Birmingham a toujours été au cœur de la croissance du Royaume-Uni, depuis son rôle dans la révolution industrielle en tant que centrale manufacturière jusqu'à son importance actuelle en tant que centre financier, éducatif et culturel. La diversité de sa population, la richesse de son patrimoine et sa situation stratégique en ont fait un pôle d'attraction pour les entreprises, le tourisme et les investissements. Cependant, la récente crise financière a jeté une ombre sur son illustre histoire, soulevant des questions sur son avenir et les implications plus larges pour d'autres villes britanniques.

En effet, les difficultés financières de Birmingham ont donné lieu à une «notification au titre de l'article 114»; en d'autres termes, le directeur financier de l'autorité locale a déclaré que les ressources disponibles ne couvriraient pas les dépenses proposées, ce qui a entraîné l'arrêt de toutes les dépenses non-essentielles. Bien qu'il ne s'agisse pas d'une «faillite» au sens traditionnel du terme, c'est l'équivalent le plus proche pour les autorités locales au Royaume-Uni. Le dépôt d'une telle notification est une mesure rare et sévère, qui témoigne d’une profonde détresse financière et la nécessité d'une intervention urgente.

Anatomie d'une faillite

L'un des plus grands défis auxquels le conseil municipal de Birmingham a dû faire face a été le règlement d'une affaire d'inégalité salariale entre hommes et femmes. Le litige, d'une valeur de 760 millions de livres sterling, découle de disparités historiques, les femmes ayant été nettement moins bien payées que leurs homologues masculins pour des fonctions similaires pendant une longue période. Les arriérés auxquels la ville doit faire face ont mis à rude épreuve sa trésorerie.
L'arrêt rendu en 2012 par la Cour suprême du Royaume-Uni a donné la possibilité à des milliers de femmes de poursuivre la ville au titre de l'égalité salariale. Cet arrêt et d'autres plaintes apparues par la suite ont conduit la ville à épuiser ses réserves financières et à faire faillite.
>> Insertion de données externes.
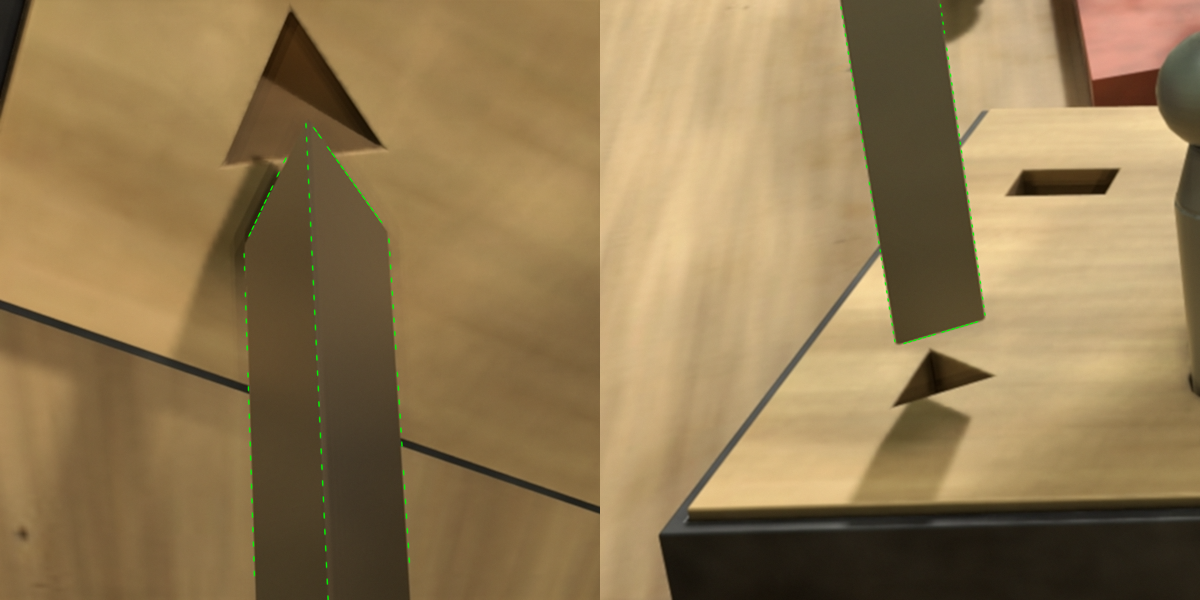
Outre le règlement de ce litige, Birmingham a dû faire face aux effets des réductions des dépenses du gouvernement central au cours de la dernière décennie. Les mesures d'austérité ont eu pour effet de réduire le financement des autorités locales, ce qui a entraîné une diminution des services et une pression accrue sur les ressources existantes. Pour Birmingham, ces réductions ont exacerbé les défis financiers, limitant la capacité du conseil à s'attaquer aux problèmes urgents ou à investir dans la croissance future. Si les facteurs locaux ont joué un rôle important dans la crise financière de Birmingham, il est essentiel de comprendre les difficultés de la ville dans un contexte économique mondial plus large. La pandémie de COVID-19, les incertitudes sur les marchés internationaux, le Brexit et la guerre en cours en Europe ont un effet préjudiciable sur les économies locales. Birmingham, avec son économie diversifiée et ses liens internationaux, n'a pas été épargnée par ces pressions. Les difficultés financières de la ville peuvent être considérées comme le reflet des défis économiques plus vastes auxquels sont confrontés les villes et les pays du monde entier.

La faillite de Birmingham: répercussions sur la ville et au-delà

L'impact immédiat des difficultés financières de Birmingham a déjà été ressenti par ses habitants. Le dépôt de la notification au titre de l'article 114 a entraîné l'arrêt de toutes les dépenses non essentielles. Cela signifie des coupes dans les services publics, qu'il s'agisse des bibliothèques, des centres communautaires, des parcs ou même des transports. Les services essentiels ne seront pas non plus épargnés, car ils doivent maintenir leurs activités dans un contexte de diminution des ressources.
D'autres collectivités locales britanniques pourraient être confrontées aux mêmes défis que Birmingham. De nombreux conseils fonctionnant avec des budgets réduits, la santé financière des collectivités locales est passée au crible. La situation difficile de Birmingham rappelle l'équilibre délicat que les autorités locales doivent trouver et le besoin constant de soutien de la part du gouvernement central. D'autres collectivités locales doivent prendre des mesures proactives pour s'assurer qu'elles ne se retrouvent pas dans une situation similaire.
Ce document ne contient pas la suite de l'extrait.